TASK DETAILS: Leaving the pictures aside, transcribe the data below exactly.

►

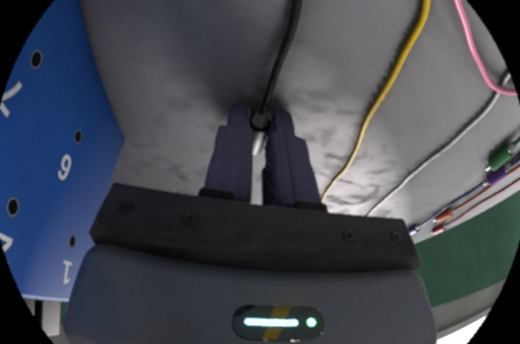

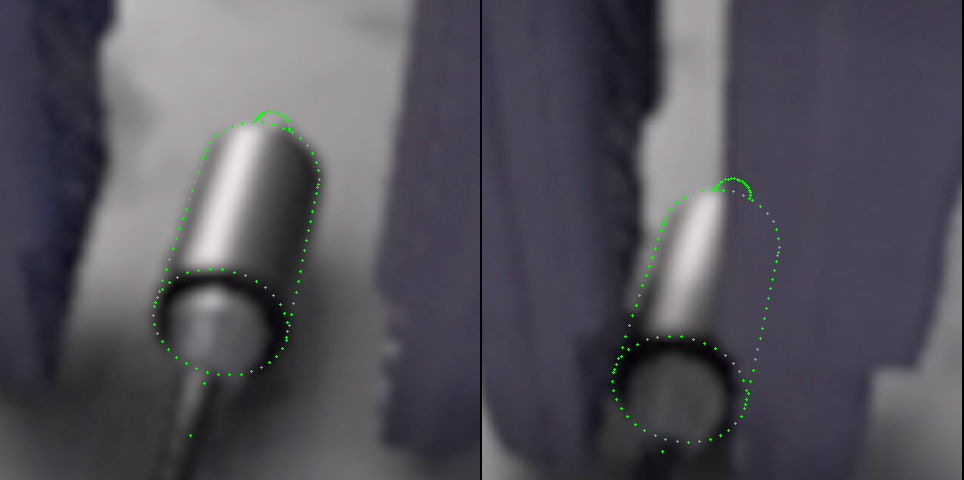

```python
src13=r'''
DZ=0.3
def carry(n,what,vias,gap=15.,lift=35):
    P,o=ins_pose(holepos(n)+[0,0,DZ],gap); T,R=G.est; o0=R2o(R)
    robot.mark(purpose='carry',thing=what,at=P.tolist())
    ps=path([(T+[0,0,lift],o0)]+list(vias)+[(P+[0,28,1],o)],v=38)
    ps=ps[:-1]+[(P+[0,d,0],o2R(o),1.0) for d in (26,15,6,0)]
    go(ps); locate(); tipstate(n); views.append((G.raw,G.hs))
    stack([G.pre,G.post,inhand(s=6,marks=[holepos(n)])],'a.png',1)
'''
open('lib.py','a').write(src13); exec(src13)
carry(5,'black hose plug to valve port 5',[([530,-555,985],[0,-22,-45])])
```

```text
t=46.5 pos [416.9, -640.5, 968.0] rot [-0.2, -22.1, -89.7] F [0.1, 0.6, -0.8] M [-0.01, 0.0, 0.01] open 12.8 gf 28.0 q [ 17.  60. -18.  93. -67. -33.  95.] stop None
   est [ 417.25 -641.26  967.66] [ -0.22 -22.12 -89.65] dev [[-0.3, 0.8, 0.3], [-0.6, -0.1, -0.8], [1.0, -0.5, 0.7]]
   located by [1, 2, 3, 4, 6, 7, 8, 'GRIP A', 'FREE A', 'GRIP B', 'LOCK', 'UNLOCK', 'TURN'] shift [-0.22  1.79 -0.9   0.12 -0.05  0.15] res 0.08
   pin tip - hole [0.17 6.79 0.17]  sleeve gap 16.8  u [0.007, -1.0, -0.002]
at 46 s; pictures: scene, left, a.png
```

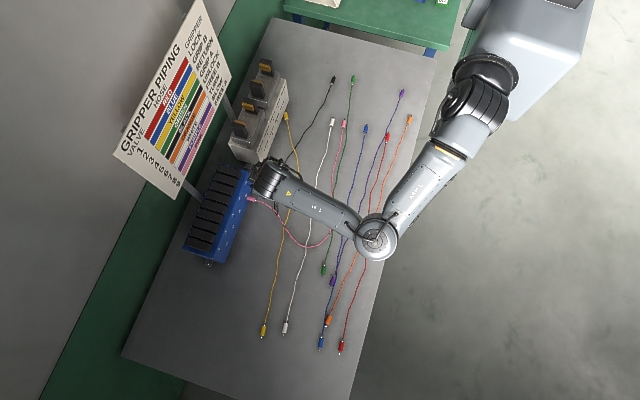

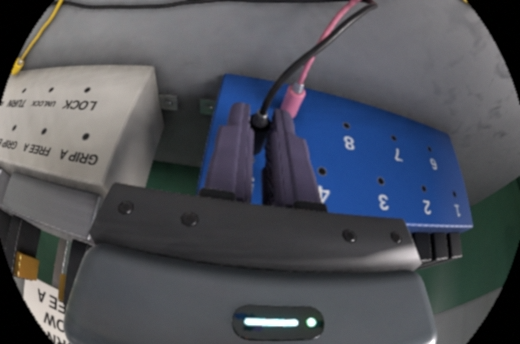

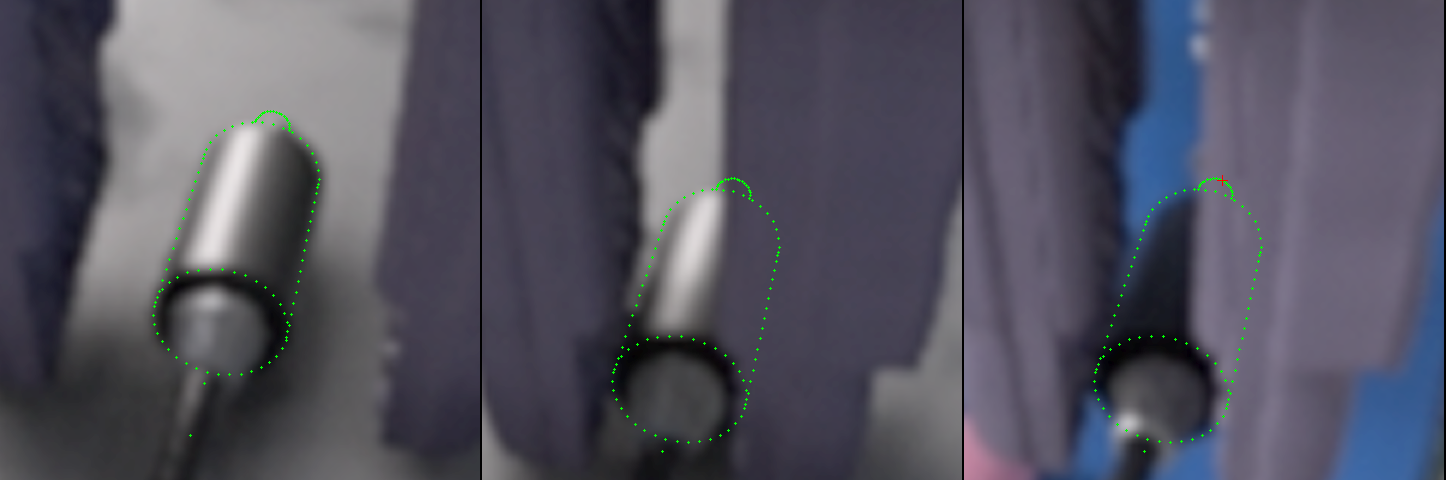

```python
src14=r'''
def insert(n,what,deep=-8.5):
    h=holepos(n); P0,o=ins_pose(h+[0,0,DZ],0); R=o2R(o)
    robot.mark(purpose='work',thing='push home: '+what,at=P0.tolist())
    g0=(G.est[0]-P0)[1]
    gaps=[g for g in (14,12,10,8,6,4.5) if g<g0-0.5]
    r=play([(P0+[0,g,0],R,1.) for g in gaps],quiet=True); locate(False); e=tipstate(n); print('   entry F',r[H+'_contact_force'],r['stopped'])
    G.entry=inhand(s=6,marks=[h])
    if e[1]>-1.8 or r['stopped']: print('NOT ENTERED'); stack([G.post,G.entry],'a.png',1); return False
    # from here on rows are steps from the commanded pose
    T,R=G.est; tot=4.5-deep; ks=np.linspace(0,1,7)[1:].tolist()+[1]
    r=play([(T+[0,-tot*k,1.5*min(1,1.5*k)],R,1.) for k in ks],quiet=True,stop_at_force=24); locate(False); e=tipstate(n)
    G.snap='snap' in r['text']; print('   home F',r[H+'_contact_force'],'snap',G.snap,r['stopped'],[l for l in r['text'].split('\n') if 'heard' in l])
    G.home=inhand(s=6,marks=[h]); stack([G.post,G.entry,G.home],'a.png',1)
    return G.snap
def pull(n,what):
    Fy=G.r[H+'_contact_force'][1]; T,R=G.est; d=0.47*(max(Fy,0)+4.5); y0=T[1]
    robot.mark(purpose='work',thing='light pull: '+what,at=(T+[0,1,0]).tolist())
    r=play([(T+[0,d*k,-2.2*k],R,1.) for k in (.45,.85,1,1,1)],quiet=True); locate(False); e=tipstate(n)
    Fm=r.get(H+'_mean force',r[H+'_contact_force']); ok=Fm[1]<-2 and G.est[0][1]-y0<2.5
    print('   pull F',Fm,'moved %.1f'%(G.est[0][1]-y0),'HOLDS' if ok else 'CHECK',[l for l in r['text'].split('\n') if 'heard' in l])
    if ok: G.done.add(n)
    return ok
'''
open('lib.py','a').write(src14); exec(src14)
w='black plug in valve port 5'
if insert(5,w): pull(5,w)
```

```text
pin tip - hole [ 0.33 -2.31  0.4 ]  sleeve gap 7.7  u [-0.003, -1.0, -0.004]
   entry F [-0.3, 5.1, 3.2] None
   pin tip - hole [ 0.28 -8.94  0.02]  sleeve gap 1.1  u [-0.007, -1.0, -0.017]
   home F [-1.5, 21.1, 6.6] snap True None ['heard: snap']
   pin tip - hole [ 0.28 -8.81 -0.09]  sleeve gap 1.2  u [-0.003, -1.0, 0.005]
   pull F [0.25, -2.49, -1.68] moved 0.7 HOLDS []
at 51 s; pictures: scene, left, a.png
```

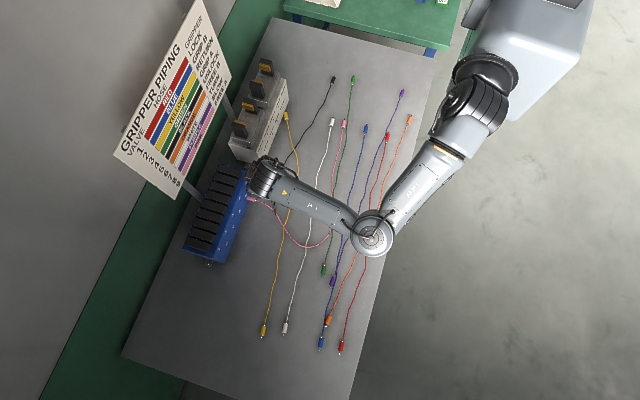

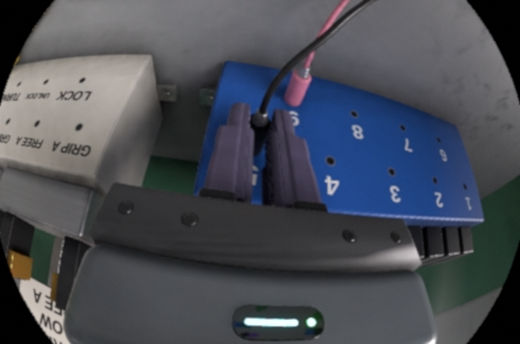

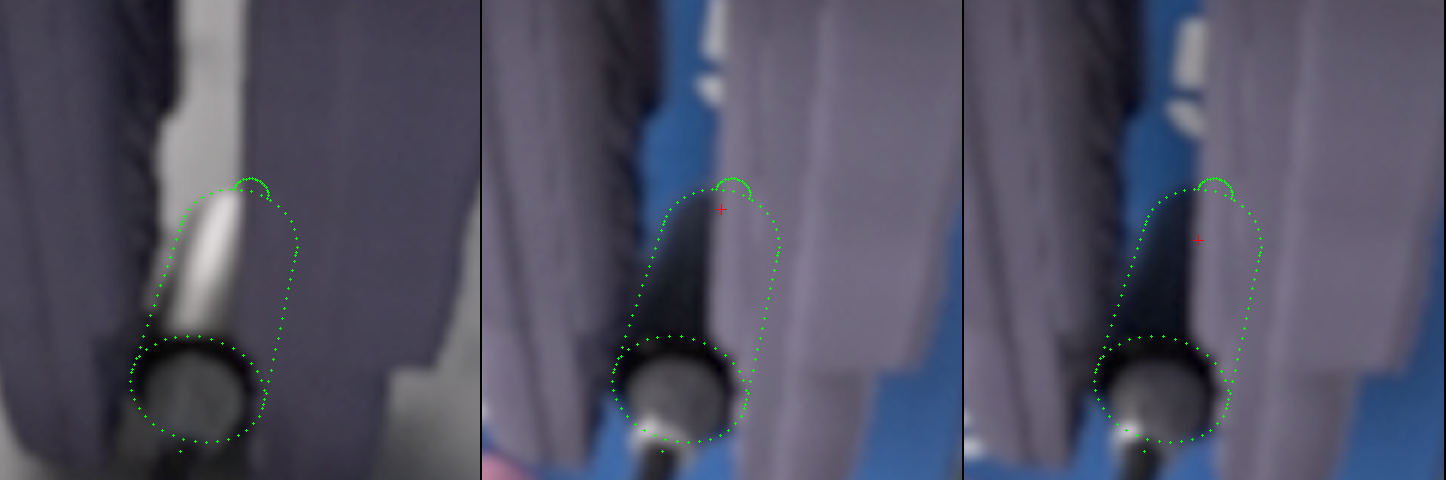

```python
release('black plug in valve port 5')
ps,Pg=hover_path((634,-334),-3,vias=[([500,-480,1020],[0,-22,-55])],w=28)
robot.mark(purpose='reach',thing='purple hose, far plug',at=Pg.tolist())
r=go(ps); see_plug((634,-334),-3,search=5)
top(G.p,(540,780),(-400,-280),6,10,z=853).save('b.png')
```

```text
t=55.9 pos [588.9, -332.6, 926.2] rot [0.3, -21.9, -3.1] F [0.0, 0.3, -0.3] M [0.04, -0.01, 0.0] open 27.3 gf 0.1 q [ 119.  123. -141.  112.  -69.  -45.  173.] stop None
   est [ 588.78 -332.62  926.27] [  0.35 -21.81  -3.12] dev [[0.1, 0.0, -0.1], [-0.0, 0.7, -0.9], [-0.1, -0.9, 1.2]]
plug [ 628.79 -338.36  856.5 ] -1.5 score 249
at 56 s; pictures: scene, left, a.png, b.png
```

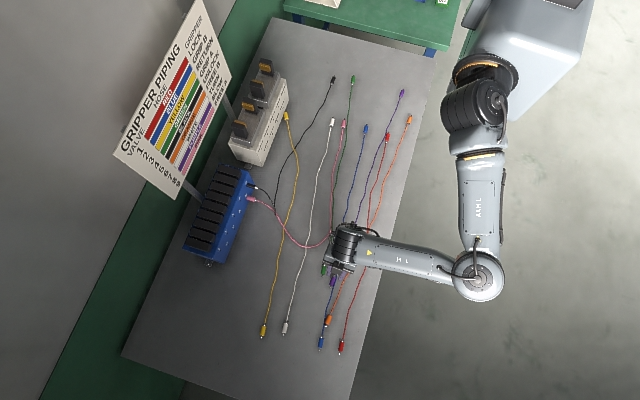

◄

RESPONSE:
```python
src13=r'''
DZ=0.3
def carry(n,what,vias,gap=15.,lift=35):
    P,o=ins_pose(holepos(n)+[0,0,DZ],gap); T,R=G.est; o0=R2o(R)
    robot.mark(purpose='carry',thing=what,at=P.tolist())
    ps=path([(T+[0,0,lift],o0)]+list(vias)+[(P+[0,28,1],o)],v=38)
    ps=ps[:-1]+[(P+[0,d,0],o2R(o),1.0) for d in (26,15,6,0)]
    go(ps); locate(); tipstate(n); views.append((G.raw,G.hs))
    stack([G.pre,G.post,inhand(s=6,marks=[holepos(n)])],'a.png',1)
'''
open('lib.py','a').write(src13); exec(src13)
carry(5,'black hose plug to valve port 5',[([530,-555,985],[0,-22,-45])])
```

```text
t=46.5 pos [416.9, -640.5, 968.0] rot [-0.2, -22.1, -89.7] F [0.1, 0.6, -0.8] M [-0.01, 0.0, 0.01] open 12.8 gf 28.0 q [ 17.  60. -18.  93. -67. -33.  95.] stop None
   est [ 417.25 -641.26  967.66] [ -0.22 -22.12 -89.65] dev [[-0.3, 0.8, 0.3], [-0.6, -0.1, -0.8], [1.0, -0.5, 0.7]]
   located by [1, 2, 3, 4, 6, 7, 8, 'GRIP A', 'FREE A', 'GRIP B', 'LOCK', 'UNLOCK', 'TURN'] shift [-0.22  1.79 -0.9   0.12 -0.05  0.15] res 0.08
   pin tip - hole [0.17 6.79 0.17]  sleeve gap 16.8  u [0.007, -1.0, -0.002]
at 46 s; pictures: scene, left, a.png
```




```python
src14=r'''
def insert(n,what,deep=-8.5):
    h=holepos(n); P0,o=ins_pose(h+[0,0,DZ],0); R=o2R(o)
    robot.mark(purpose='work',thing='push home: '+what,at=P0.tolist())
    g0=(G.est[0]-P0)[1]
    gaps=[g for g in (14,12,10,8,6,4.5) if g<g0-0.5]
    r=play([(P0+[0,g,0],R,1.) for g in gaps],quiet=True); locate(False); e=tipstate(n); print('   entry F',r[H+'_contact_force'],r['stopped'])
    G.entry=inhand(s=6,marks=[h])
    if e[1]>-1.8 or r['stopped']: print('NOT ENTERED'); stack([G.post,G.entry],'a.png',1); return False
    # from here on rows are steps from the commanded pose
    T,R=G.est; tot=4.5-deep; ks=np.linspace(0,1,7)[1:].tolist()+[1]
    r=play([(T+[0,-tot*k,1.5*min(1,1.5*k)],R,1.) for k in ks],quiet=True,stop_at_force=24); locate(False); e=tipstate(n)
    G.snap='snap' in r['text']; print('   home F',r[H+'_contact_force'],'snap',G.snap,r['stopped'],[l for l in r['text'].split('\n') if 'heard' in l])
    G.home=inhand(s=6,marks=[h]); stack([G.post,G.entry,G.home],'a.png',1)
    return G.snap
def pull(n,what):
    Fy=G.r[H+'_contact_force'][1]; T,R=G.est; d=0.47*(max(Fy,0)+4.5); y0=T[1]
    robot.mark(purpose='work',thing='light pull: '+what,at=(T+[0,1,0]).tolist())
    r=play([(T+[0,d*k,-2.2*k],R,1.) for k in (.45,.85,1,1,1)],quiet=True); locate(False); e=tipstate(n)
    Fm=r.get(H+'_mean force',r[H+'_contact_force']); ok=Fm[1]<-2 and G.est[0][1]-y0<2.5
    print('   pull F',Fm,'moved %.1f'%(G.est[0][1]-y0),'HOLDS' if ok else 'CHECK',[l for l in r['text'].split('\n') if 'heard' in l])
    if ok: G.done.add(n)
    return ok
'''
open('lib.py','a').write(src14); exec(src14)
w='black plug in valve port 5'
if insert(5,w): pull(5,w)
```

```text
pin tip - hole [ 0.33 -2.31  0.4 ]  sleeve gap 7.7  u [-0.003, -1.0, -0.004]
   entry F [-0.3, 5.1, 3.2] None
   pin tip - hole [ 0.28 -8.94  0.02]  sleeve gap 1.1  u [-0.007, -1.0, -0.017]
   home F [-1.5, 21.1, 6.6] snap True None ['heard: snap']
   pin tip - hole [ 0.28 -8.81 -0.09]  sleeve gap 1.2  u [-0.003, -1.0, 0.005]
   pull F [0.25, -2.49, -1.68] moved 0.7 HOLDS []
at 51 s; pictures: scene, left, a.png
```




```python
release('black plug in valve port 5')
ps,Pg=hover_path((634,-334),-3,vias=[([500,-480,1020],[0,-22,-55])],w=28)
robot.mark(purpose='reach',thing='purple hose, far plug',at=Pg.tolist())
r=go(ps); see_plug((634,-334),-3,search=5)
top(G.p,(540,780),(-400,-280),6,10,z=853).save('b.png')
```

```text
t=55.9 pos [588.9, -332.6, 926.2] rot [0.3, -21.9, -3.1] F [0.0, 0.3, -0.3] M [0.04, -0.01, 0.0] open 27.3 gf 0.1 q [ 119.  123. -141.  112.  -69.  -45.  173.] stop None
   est [ 588.78 -332.62  926.27] [  0.35 -21.81  -3.12] dev [[0.1, 0.0, -0.1], [-0.0, 0.7, -0.9], [-0.1, -0.9, 1.2]]
plug [ 628.79 -338.36  856.5 ] -1.5 score 249
at 56 s; pictures: scene, left, a.png, b.png
```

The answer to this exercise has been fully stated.